It's been nearly a month since I posted here, and that long since I've been to the Day Center. Three weeks ago today, I was rolling downhill on a beautiful morning, following a road my wife and I regularly cycle, when I hit a bad spot in the pavement, lost control of the bike and slammed into a telephone pole with my chest at about 20 mph.
The entire sequence unfolded in less time than it took you to read that last sentence, yet there was enough time for me to pick a spot to hit that did not involve my head.
The bike survived, wedged off the ground between the pole and a stock fence post with the handle bars crunched around an electrical enclosure. I was very fortunate, but still spent eight days in the hospital. I should heal entirely but am typing this one-handed and still have to watch a thigh wound about the size of a pulp fiction paperback.
Here I am, smiling for the camera on the last day of #30daysofbiking, before I figured out how bad I really was.
Enjoying life and feeling lucky to still have it can do that to you.
Just a few days before the accident, I attended an appreciation dinner for the hundreds of people who volunteer for Catholic Outreach programs serving the poor and homeless in the community. I sat with a friend who is on the Board and invited one of the homeless men who was there that night directing traffic (and who by day volunteers at the soup kitchen) to join our table.
His name is Mark. I invited him because I like him, because he looked a bit lost among the other volunteers, and because I thought my friend should hear his story. I mentioned him briefly in this post.
He was one of the people living on The Point whose tent was damaged by police. Later, he was one of the few residents who showed up for the general clean up of the river encampment, and he did a good job speaking with TV reporters who covered the story.
At the time I wrote the post, he was talking about moving out of the shelter where he was living and back onto the river. But when I saw him last month, he was still at the shelter doing volunteer chores in the morning and then coming to put in more volunteer hours at the soup kitchen. At the dinner, he'd cleaned up nicely, and except for his pony tail and the tattoos running down to his wrists, he would have blended into the crowd of us other do-gooders.

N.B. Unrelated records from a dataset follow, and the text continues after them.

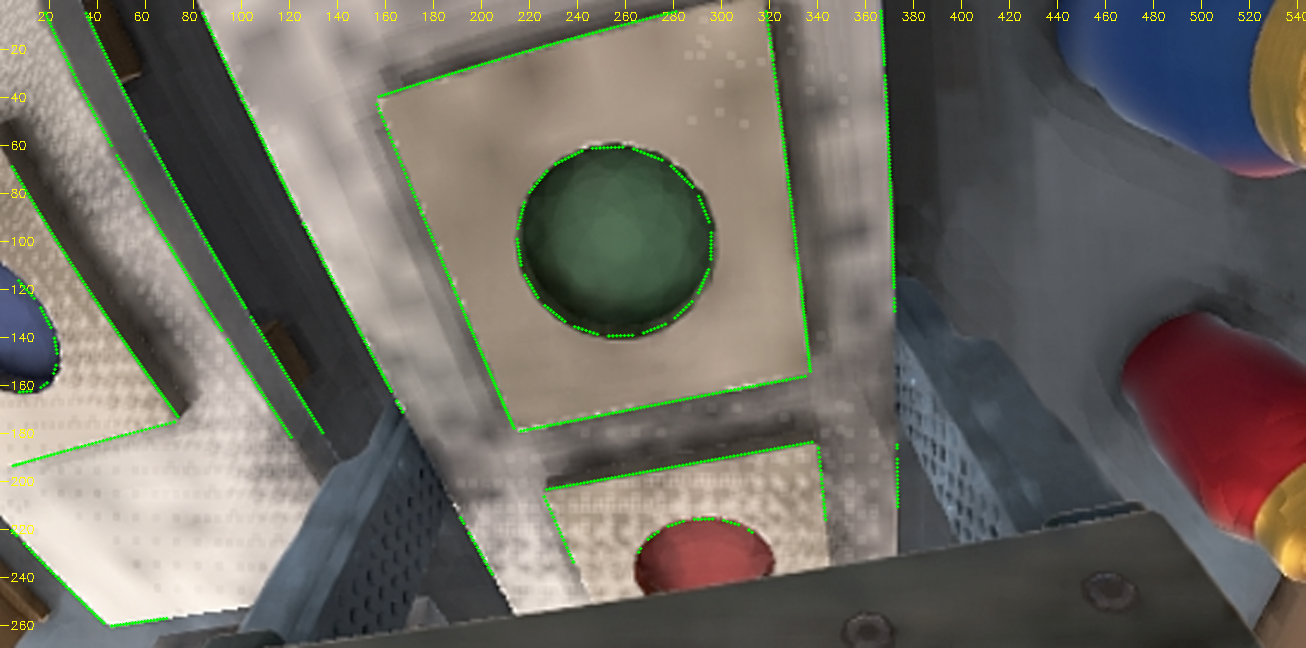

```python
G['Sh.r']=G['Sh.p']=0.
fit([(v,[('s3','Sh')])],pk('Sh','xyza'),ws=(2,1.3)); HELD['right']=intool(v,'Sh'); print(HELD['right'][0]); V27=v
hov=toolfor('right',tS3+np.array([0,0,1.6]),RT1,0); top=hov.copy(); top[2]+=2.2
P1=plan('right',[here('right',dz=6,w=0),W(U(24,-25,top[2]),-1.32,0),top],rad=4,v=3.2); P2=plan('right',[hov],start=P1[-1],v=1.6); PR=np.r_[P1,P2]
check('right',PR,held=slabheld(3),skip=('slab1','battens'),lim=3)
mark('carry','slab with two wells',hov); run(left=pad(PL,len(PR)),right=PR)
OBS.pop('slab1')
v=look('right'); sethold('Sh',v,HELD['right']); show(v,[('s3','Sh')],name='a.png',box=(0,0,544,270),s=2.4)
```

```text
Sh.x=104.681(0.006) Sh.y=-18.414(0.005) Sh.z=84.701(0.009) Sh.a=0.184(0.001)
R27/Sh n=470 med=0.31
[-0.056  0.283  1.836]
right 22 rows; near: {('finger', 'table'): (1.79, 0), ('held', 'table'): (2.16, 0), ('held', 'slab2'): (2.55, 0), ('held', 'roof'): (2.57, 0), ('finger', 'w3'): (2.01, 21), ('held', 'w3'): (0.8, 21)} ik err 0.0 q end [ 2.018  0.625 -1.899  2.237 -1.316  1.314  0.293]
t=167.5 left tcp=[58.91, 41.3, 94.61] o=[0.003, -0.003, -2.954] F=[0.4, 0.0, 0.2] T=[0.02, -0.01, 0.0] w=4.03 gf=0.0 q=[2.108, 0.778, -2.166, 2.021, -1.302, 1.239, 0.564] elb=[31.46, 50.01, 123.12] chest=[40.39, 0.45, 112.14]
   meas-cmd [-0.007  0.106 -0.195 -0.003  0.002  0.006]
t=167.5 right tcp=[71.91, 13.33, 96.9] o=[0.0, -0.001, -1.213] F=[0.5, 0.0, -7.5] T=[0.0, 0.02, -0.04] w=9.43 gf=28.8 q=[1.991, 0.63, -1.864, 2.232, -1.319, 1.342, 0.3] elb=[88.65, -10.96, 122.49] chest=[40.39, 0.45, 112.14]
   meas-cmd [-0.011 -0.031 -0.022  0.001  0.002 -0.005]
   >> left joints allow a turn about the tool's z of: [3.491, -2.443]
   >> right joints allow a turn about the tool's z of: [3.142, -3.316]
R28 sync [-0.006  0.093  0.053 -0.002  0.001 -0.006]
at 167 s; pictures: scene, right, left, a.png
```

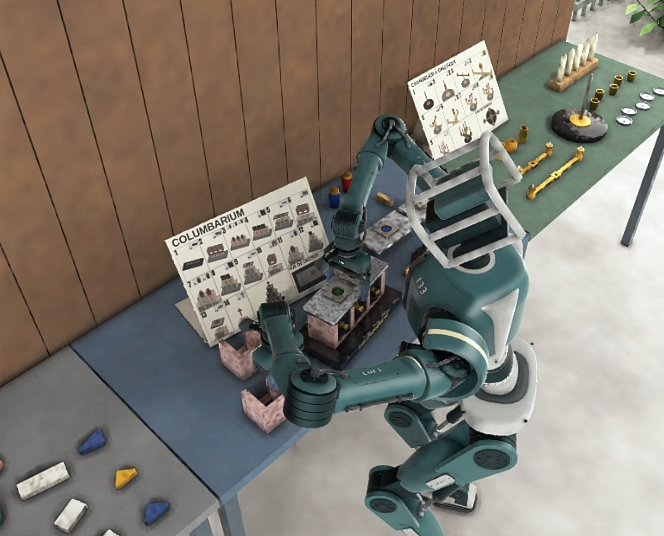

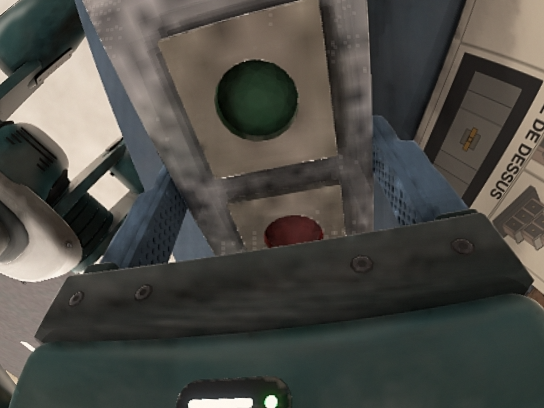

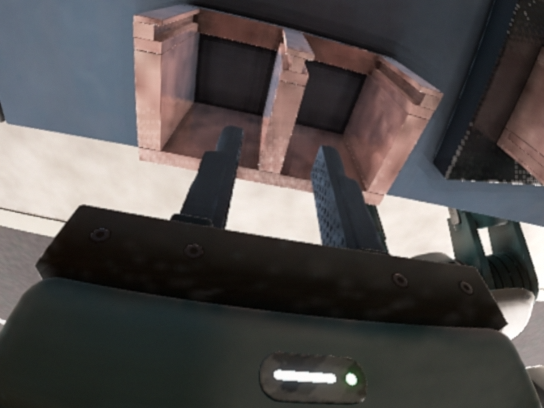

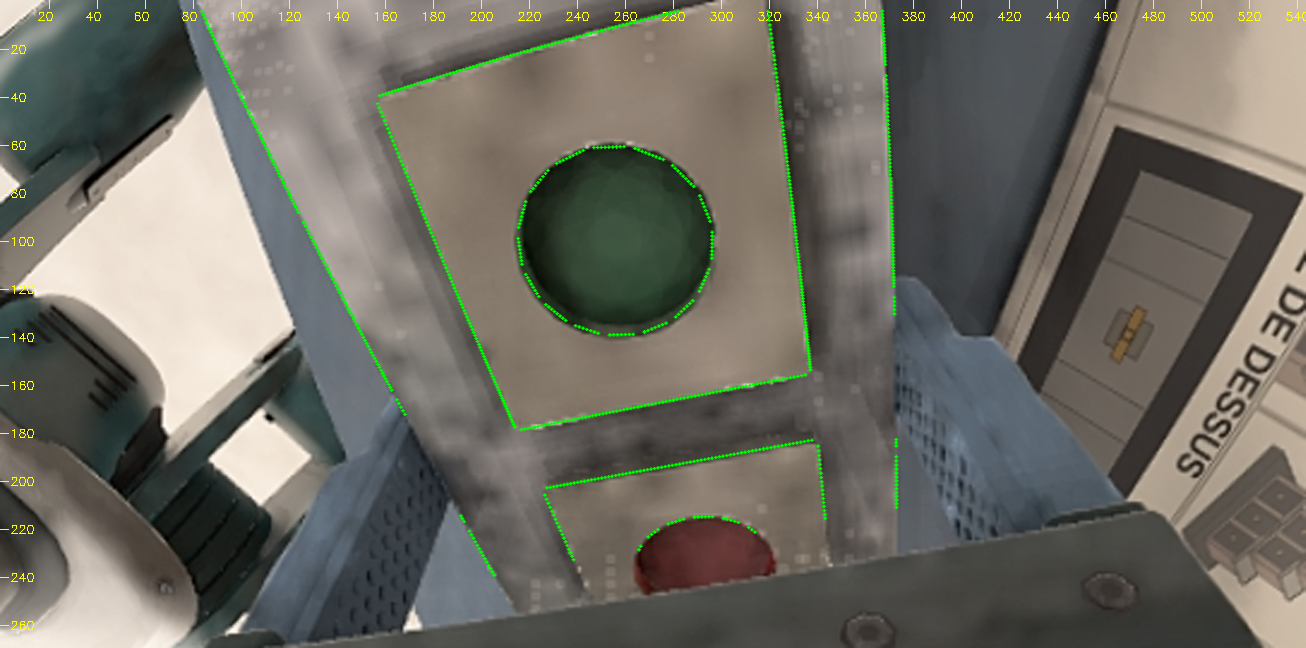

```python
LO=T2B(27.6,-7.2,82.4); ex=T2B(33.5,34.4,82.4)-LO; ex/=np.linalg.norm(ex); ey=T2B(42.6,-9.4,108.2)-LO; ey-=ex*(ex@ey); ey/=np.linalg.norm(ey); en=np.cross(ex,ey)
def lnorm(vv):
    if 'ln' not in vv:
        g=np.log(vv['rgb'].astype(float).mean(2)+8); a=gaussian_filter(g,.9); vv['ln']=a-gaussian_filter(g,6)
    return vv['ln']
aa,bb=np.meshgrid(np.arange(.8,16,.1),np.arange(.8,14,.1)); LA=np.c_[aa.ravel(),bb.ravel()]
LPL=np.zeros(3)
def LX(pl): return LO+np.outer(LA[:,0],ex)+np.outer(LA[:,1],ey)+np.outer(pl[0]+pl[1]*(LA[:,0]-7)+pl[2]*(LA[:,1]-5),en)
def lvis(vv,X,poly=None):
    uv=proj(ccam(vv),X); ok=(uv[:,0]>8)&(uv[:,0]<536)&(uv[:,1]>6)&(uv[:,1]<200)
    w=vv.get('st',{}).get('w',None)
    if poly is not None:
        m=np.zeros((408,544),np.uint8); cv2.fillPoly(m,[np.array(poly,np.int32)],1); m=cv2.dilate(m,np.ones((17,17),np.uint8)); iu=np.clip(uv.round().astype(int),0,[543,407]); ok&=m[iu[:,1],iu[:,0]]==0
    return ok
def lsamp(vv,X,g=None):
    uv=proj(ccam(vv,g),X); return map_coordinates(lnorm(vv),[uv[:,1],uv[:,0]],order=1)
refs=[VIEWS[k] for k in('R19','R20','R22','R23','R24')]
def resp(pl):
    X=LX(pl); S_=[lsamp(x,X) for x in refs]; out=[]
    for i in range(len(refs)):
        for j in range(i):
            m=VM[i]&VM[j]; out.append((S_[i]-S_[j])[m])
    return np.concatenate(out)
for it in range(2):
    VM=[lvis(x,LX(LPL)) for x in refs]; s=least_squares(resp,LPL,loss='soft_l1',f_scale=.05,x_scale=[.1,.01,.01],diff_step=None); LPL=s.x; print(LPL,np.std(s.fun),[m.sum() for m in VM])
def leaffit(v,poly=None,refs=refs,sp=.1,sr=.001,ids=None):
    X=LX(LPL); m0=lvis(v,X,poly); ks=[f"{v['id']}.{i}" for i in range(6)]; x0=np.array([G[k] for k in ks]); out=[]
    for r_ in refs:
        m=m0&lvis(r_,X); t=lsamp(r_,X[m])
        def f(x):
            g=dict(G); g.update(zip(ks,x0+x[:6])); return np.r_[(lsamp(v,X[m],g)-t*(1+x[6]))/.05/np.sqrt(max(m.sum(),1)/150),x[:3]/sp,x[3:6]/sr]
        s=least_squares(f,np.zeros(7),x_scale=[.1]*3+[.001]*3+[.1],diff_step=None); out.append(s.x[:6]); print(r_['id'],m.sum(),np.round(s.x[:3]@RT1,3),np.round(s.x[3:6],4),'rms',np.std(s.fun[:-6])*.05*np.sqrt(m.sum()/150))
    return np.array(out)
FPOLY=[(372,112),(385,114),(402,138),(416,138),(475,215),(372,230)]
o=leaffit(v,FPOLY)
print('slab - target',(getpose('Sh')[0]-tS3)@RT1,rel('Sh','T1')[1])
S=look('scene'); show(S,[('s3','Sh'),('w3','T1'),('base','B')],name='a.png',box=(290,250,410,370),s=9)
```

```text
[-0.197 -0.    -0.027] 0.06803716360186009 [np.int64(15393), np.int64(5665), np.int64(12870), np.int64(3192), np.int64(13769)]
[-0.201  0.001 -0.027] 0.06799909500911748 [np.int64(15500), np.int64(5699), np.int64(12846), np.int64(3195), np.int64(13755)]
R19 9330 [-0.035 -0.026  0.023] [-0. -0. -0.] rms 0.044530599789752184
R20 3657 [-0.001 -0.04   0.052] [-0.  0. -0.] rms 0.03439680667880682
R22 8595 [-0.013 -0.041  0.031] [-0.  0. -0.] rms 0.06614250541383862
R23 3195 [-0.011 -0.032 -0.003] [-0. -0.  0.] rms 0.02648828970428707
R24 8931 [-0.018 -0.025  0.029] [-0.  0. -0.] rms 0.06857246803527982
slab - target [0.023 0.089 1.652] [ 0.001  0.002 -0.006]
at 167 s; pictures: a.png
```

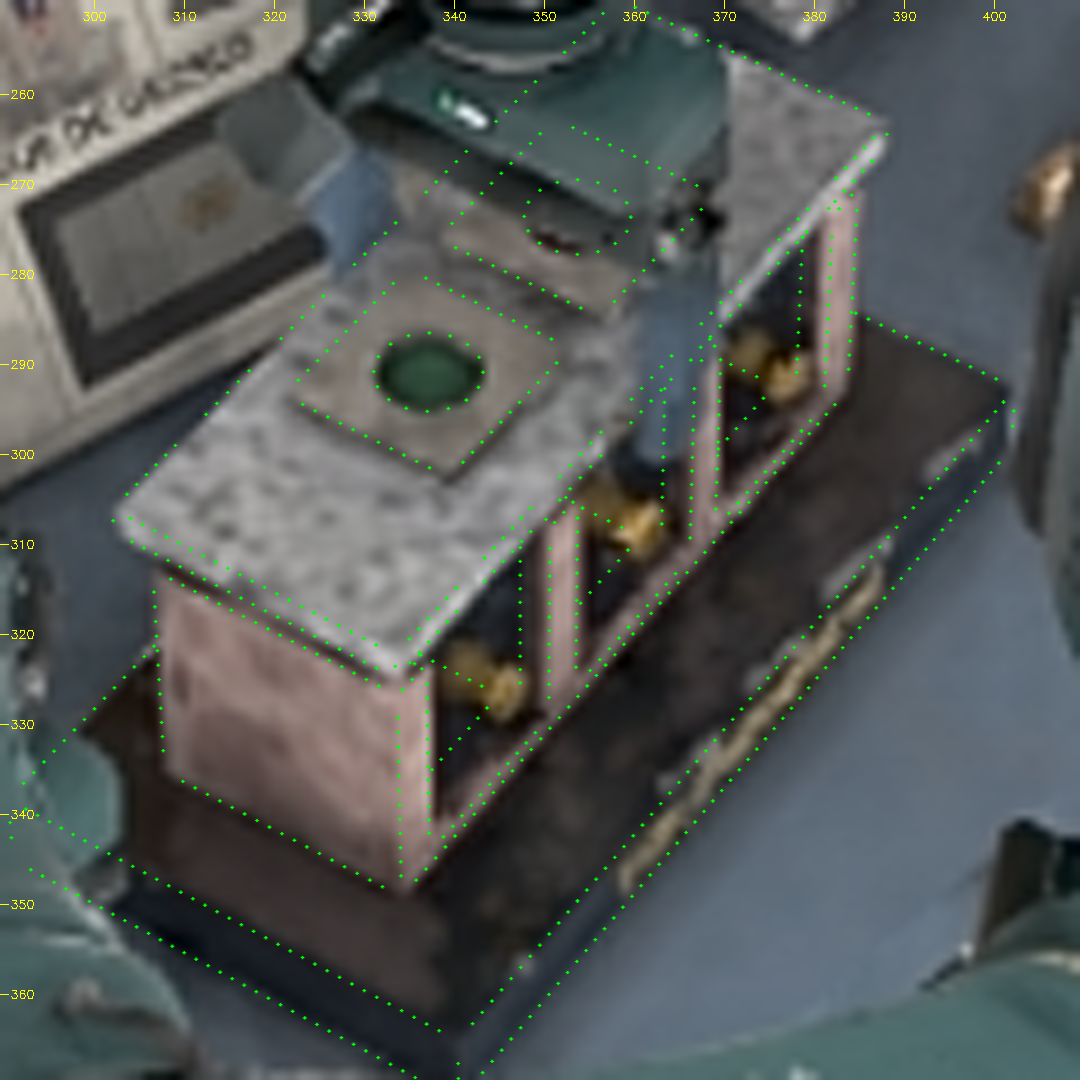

I didn't want to put him on the spot with my friend and another Board member at the table, but I wanted them at least to know they were sitting across from a guy whose life was getting on track.
Mark's name showed up this morning morning in the "Friends and Family" section of the newspaper:
A Grand Junction man, Mark Hirschberg, 55, was arrested Sunday on suspicion of assaulting another man repeatedly with an ax at Whitman Park, 402 Pitkin Ave., according to the Grand Junction Police Department.
The victim, a 33-year-old man, was taken to St. Mary’s Hospital with serious injuries, but his wounds are not deemed to be life threatening, police said.
Hirschberg was arrested after fleeing the area on a bicycle and swimming across the Colorado River to an island near Riverside. Mesa County Sheriff’s Department deputies and the department’s river boat assisted in the search.
Hirschberg was booked into Mesa County Jail on suspicion of first-degree assault and felony menacing.
Whitman Park is a block from the Day Center. It's where our guests and other homeless hang out, panhandle, share bottles, play hacky sack, deal drugs or get served lunch some days by churches that minister to the homeless. They also get into disputes, although so far, I know nothing about the assault or the man who was attacked. I hope to get downtown yet this week and find out more.
I do know this. A man doesn't typically ride around on his bicycle with an ax.
This detour in Mark's success story saddens but doesn't surprise me, just as the little water main cover that threw me off the road was actually familiar. I'd hit it several times before and then forgiven the jolt it gave me because I was still upright and heading on my way.
Working with the homeless, we see these reversals and know the risks that others will occur.
My poster boy acts out like an ax murderer.
The guy who told me he'd learned his lesson after his dogs were taken away gets another dog, and it bites one of our guests in the alley.
The brother who was ready to donate a kidney tries to steal a kid's car.
If you've read this blog for a while, you know how these stories sometimes go.
Some people will fall into homelessness, find their way out and never come back. We can feel good about those cases. But others will keep sliding back or bounce from shelter to riverbank to detox to jail and start around again. To someone on the sidelines reading the Blotter or seeing the same faces on the street every day, our work might seem like futility.
But we must help everyone who shows up at our door. How can we hand out hope if we don't have any? How can we ration our compassion without knowing who truly needs it? How can we pick the upright when any one of us can fall?